- Italian theatrical release poster
- Directed by: Emilio Miraglia
- Screenplay by: Fabio Pittorru; Emilio P. Miraglia;
- Story by: Fabio Pittorru
- Starring: Barbara Bouchet; Ugo Pagliai; Marina Malfatti; Sybil Danning;
- Cinematography: Alberto Spagnoli
- Edited by: Romeo Ciatti
- Music by: Bruno Nicolai
- Production companies: Phoenix Cinematografica; Romano Film G.M.B.H.; Traian Boeru;
- Distributed by: Cineriz
- Release date: 18 August 1972 (Italy);
- Running time: 98 minutes
- Countries: Italy; West Germany;
- Box office: ₤513.725 million

= The Red Queen Kills Seven Times =

The Red Queen Kills Seven Times (La dama rossa uccide sette volte) is a 1972 giallo film directed by Emilio Miraglia.

==Plot==
Two sisters, Kitty and Evelyn, are cursed by a family painting depicting a hundred year-cycle in which a Red Queen is raised from the dead to kill seven times. Hoping to end the cycle, their grandfather, Tobias, orders the painting removed from their sight. Years later, Kitty accidentally kills Evelyn during a fight. Their older cousin, Franziska, covers up the death, and everyone, including Tobias, is told that Evelyn immigrated to the United States. This doesn't sit well with Kitty, who is willing to allow Franziska to cover up the murder but feels overwhelming guilt. When their grandfather dies from a fear-induced heart attack, a series of murders begin to occur around Kitty, all of which appear to have been caused by a red-cloaked Evelyn. The police begin to suspect that Kitty and her married lover Martin are the perpetrators of the murders, especially after Martin's institutionalized wife is found dead. It's eventually revealed that Kitty had only stunned Evelyn, who was also not her biological sister-Tobias had adopted her as an additional way of ending the hundred year-cycle. Evelyn's true murderer was Franziska, who murdered her at the start of an impulsive plan to be the only person to inherit Tobias' vast fortune. Resentful that she was not the main beneficiary despite providing his daily care, Franziska recruited some of Kitty's co-workers, who were unhappy with Kitty's station and preferential treatment by Martin.
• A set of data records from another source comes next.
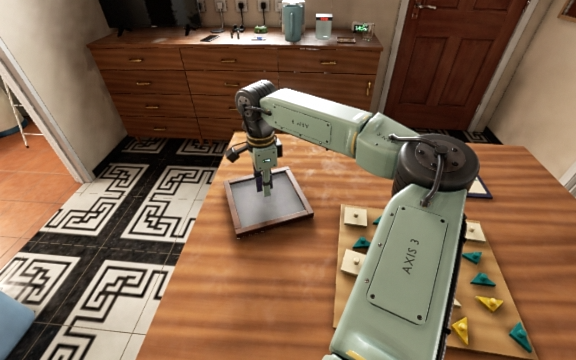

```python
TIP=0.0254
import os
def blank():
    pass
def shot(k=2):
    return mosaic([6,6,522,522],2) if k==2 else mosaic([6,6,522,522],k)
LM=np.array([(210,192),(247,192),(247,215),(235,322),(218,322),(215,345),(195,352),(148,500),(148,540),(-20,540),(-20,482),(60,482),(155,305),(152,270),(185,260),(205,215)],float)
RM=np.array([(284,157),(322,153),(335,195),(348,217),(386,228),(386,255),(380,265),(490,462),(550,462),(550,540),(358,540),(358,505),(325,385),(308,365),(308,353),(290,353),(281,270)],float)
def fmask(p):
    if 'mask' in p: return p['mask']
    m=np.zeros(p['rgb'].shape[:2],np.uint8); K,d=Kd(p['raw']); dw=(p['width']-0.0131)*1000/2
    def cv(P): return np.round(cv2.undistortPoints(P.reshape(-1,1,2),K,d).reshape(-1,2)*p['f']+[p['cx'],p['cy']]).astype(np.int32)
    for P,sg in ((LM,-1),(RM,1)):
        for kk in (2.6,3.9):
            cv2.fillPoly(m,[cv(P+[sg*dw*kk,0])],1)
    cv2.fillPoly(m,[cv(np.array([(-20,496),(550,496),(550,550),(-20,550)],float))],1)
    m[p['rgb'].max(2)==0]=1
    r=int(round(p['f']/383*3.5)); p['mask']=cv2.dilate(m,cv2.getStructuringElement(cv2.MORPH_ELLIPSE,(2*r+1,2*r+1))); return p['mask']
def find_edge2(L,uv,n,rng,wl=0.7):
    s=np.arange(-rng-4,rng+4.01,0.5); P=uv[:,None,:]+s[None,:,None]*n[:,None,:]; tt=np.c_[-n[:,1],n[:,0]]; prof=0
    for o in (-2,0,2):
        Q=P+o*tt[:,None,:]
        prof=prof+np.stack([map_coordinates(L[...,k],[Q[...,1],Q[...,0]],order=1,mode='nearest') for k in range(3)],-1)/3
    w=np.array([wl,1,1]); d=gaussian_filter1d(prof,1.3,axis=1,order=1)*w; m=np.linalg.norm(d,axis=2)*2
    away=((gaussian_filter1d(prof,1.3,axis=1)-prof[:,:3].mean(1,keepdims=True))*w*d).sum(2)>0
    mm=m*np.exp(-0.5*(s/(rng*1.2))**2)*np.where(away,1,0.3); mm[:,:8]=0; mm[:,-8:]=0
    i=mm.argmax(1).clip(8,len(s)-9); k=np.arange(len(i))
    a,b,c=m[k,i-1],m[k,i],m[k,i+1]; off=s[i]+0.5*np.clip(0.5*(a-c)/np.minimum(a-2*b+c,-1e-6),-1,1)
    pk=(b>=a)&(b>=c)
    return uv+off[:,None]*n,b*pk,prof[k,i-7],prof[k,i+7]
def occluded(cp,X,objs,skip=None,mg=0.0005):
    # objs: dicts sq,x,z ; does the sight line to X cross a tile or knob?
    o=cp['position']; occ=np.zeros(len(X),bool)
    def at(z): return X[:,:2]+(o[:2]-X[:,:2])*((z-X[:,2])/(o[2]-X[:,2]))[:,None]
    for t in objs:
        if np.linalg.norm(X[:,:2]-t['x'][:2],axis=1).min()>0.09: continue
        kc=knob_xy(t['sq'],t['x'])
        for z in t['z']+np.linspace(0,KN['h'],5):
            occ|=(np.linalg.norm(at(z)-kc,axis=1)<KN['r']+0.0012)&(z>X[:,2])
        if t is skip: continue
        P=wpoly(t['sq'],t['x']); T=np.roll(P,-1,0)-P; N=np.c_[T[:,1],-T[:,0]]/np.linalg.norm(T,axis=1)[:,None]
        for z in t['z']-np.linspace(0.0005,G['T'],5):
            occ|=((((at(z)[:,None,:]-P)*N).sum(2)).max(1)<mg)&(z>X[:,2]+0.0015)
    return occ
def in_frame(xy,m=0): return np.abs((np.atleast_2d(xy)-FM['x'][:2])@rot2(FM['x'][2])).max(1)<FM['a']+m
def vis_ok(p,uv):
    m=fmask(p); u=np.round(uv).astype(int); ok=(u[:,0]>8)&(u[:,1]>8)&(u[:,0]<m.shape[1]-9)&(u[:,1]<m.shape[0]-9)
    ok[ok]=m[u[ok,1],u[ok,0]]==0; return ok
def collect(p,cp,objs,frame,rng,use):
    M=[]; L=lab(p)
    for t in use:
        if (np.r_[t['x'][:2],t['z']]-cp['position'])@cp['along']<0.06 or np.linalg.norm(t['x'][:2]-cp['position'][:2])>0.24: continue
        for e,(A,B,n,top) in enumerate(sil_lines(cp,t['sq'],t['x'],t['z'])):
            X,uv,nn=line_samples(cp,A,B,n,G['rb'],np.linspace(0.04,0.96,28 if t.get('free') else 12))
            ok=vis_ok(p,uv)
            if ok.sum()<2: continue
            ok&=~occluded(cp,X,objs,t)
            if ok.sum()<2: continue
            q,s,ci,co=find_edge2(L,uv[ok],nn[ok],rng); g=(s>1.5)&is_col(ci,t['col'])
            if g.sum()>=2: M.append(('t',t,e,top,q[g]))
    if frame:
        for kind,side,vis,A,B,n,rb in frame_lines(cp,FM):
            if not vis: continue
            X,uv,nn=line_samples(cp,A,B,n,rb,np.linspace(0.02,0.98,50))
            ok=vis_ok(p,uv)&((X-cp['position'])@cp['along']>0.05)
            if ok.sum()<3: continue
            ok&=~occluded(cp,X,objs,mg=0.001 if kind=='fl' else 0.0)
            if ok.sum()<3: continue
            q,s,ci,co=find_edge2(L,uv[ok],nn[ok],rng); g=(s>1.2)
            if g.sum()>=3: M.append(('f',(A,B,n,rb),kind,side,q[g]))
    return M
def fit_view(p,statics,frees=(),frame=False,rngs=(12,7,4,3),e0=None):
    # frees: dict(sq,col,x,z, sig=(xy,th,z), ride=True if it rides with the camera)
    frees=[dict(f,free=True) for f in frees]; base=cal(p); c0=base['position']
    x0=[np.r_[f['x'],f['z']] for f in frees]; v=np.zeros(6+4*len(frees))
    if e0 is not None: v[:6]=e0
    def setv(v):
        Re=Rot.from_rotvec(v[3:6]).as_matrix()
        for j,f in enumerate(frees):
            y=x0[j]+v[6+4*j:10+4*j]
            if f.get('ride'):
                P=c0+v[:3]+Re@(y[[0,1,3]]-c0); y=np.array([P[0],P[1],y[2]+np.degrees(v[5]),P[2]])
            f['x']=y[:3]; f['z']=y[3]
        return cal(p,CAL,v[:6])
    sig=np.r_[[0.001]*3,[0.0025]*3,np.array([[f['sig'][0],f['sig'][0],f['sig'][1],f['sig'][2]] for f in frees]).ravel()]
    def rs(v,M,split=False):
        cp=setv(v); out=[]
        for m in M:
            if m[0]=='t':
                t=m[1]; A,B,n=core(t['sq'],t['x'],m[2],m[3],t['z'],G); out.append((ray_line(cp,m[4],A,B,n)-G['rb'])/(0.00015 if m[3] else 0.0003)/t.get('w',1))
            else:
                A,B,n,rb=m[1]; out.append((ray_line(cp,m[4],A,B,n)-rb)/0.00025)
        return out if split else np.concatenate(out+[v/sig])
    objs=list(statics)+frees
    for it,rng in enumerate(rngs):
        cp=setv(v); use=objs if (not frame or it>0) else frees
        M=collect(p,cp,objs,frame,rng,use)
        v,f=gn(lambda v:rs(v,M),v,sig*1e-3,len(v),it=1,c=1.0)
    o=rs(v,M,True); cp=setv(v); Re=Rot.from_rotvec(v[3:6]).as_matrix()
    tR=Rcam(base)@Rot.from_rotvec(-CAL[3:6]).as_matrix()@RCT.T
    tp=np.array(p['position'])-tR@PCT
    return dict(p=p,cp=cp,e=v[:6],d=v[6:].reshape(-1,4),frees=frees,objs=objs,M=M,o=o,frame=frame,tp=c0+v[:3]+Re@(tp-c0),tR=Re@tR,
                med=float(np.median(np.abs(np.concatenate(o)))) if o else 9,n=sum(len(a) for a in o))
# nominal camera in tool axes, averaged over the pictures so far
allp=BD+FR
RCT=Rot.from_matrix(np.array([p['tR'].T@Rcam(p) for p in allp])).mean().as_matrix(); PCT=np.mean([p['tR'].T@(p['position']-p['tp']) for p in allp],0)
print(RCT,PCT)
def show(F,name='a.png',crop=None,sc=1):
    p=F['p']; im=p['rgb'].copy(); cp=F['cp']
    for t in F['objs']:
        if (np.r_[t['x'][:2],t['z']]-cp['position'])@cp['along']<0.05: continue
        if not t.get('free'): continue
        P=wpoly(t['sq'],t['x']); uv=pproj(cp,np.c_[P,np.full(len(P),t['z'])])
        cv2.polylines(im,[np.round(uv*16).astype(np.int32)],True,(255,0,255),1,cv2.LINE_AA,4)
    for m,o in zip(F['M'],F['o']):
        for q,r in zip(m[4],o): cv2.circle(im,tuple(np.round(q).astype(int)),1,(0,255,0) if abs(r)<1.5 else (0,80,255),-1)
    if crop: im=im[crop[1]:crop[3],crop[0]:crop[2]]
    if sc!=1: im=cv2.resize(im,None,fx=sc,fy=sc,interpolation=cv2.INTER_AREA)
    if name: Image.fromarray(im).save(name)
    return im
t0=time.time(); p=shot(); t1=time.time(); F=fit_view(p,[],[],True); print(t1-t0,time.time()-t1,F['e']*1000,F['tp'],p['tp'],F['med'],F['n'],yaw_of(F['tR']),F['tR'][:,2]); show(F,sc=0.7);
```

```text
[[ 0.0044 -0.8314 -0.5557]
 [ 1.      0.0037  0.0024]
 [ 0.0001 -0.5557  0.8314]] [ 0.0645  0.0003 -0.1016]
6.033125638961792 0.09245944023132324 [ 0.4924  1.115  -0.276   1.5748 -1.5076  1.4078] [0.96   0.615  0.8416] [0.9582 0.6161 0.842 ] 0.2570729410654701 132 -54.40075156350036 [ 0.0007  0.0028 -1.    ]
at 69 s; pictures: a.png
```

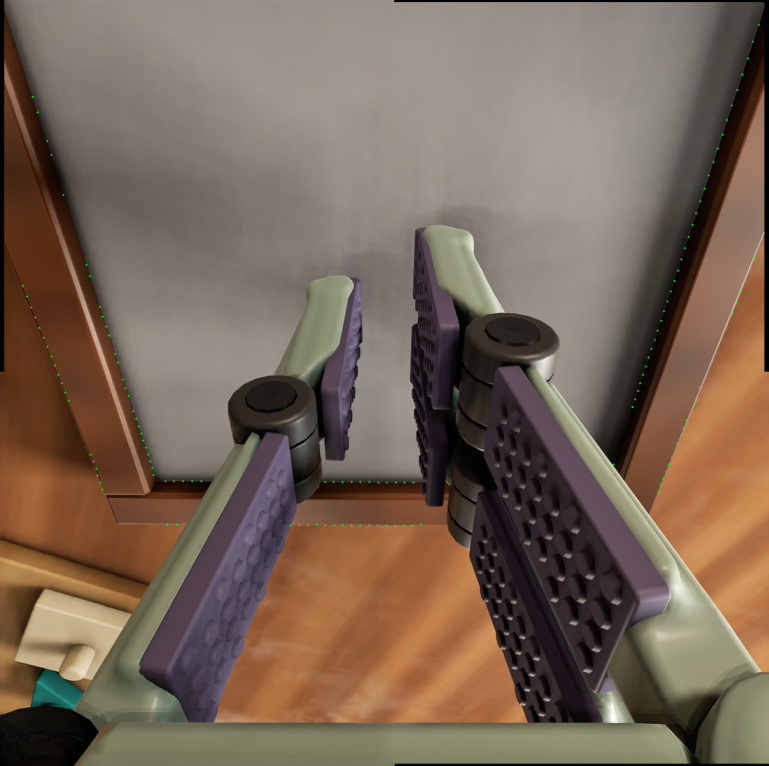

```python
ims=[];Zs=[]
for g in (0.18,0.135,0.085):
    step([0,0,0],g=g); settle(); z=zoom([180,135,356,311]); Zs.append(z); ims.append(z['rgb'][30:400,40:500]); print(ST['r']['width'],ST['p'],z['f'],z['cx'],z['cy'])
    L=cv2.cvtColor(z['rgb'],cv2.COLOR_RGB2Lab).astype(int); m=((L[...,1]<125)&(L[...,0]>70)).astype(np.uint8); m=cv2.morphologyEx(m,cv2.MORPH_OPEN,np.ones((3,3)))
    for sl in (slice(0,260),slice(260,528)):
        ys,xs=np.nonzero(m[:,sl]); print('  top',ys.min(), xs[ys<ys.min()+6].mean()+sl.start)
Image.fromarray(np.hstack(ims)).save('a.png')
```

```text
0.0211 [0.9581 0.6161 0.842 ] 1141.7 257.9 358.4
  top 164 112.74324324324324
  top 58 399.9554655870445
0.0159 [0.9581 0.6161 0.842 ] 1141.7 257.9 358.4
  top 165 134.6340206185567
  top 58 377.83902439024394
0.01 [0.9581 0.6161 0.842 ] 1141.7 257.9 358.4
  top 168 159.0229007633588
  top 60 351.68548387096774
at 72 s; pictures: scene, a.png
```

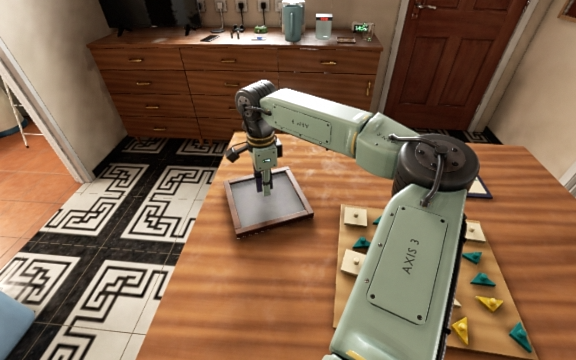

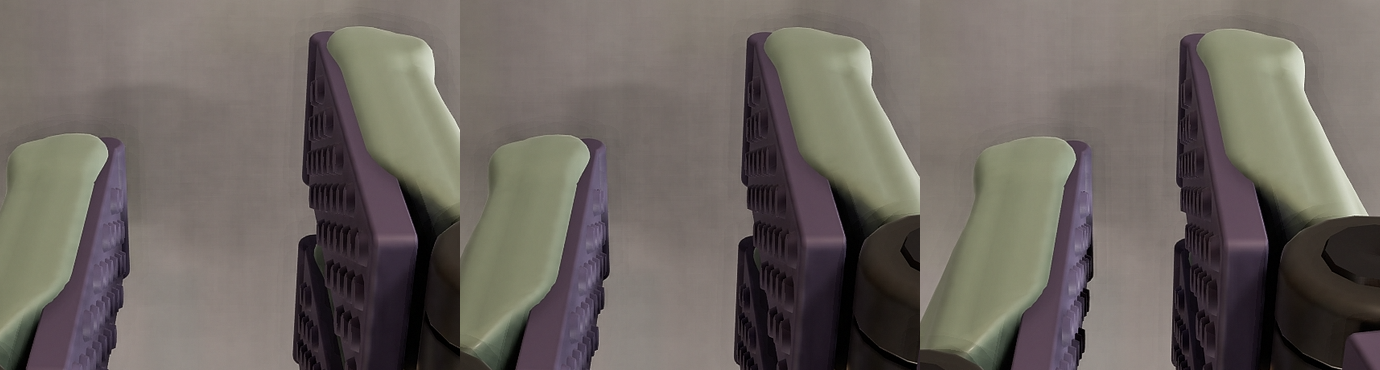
After murdering her female accomplices (while also trying to frame one of them, Rosemary, by dressing her up as the Red Queen, which was also the one to reveal so to Kitty), Franziska tricks Kitty into entering the basement of Tobias' mansion, where she tries to slowly drown her via flooding. Realizing the truth, Martin confronts Franziska and gets a confession, only for the woman to be shot by her own husband, Herbert, who had thus far been complicit with her actions. Before dying, Franziska stabs Martin with a dagger she has hidden in her coat. Herbert then leads the police to Kitty's location, saving her from death but drowning himself in the process. Kitty and Martin are taken to the hospital.

==Production==
The Red Queen Kills Seven Times was the final film of director Emilio Miraglia and his second giallo film in a row. The film was predominantly shot in Würzburg and Weikersheim in Germany.

==Release==
The Red Queen Kills Seven Times was distributed theatrically in Italy by Cineriz on 18 August 1972. The film grossed a total of 513,725,000 Italian lire in Italy. The German version of the film is 15 minutes shorter than the Italian release.

Arrow Films released a Region 2 DVD edition & a Region B Blu-ray edition for the British market on 17 April 2017.

== Critical reception ==

AllMovie called it a "standard but solid entry in the giallo genre."